Dans une nouvelle étude, Mette Gørtz, Sarah Sander et Almudena Sevilla (2023) décèlent également l’existence d’une « pénalité associée à la grand-maternité ». En adoptant une approche quasi-expérimentale et en exploitant une large base de données danoises relatives à la période allant de 1980 à 2017, elles ont étudié comment réagissent les rémunérations, le taux de salaire, le taux d’activité, la probabilité d’être en emploi à temps plein, la durée du travail et l’épargne disponible à la retraite suite à l’arrivée des petits-enfants.
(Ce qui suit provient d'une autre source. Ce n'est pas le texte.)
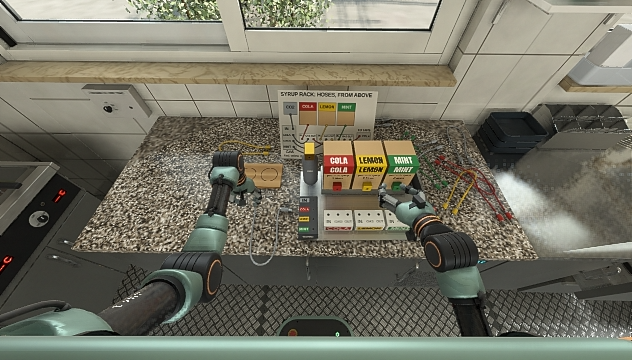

Elles ont constaté qu’après l’arrivée du premier petit-enfant, les rémunérations des femmes diminuent plus amplement que celle des hommes ; cette dernière n’apparaît guère affectée, une fois pris en compte l’année et l’âge. En l’occurrence, cinq ans après l’arrivée du premier petit-enfant, l’écart de rémunérations entre les hommes et les femmes se creuse de 3,8 %. Ce montant est moitié moindre à celui de la pénalité associée à la maternité, mais il reste significatif. Cette baisse de la rémunération tient pour l'essentiel à la baisse de la probabilité d’avoir un emploi à temps plein.
Gørtz et ses coauteures font d’autres constats. Par exemple, la pénalité associée à la grand-maternité apparaît plus élevée lorsque les grands-mères vivent à proximité de leurs petits-enfants, probablement parce qu’elles sont alors plus facilement mobilisable. En outre, la pénalité est plus forte pour les grands-mères maternelles que pour les grands-mères paternelles. Ce constat est cohérent avec l’idée que les premières sont davantage mobilisées que les secondes pour s’occuper des petits-enfants et, plus largement, avec l'idée que des parents continuent d'aider leurs enfants une fois que ces derniers sont adultes, mais avec une aide différenciée selon leur genre (davantage financière dans le cas d'un garçon, davantage matérielle dans le cas d'une fille).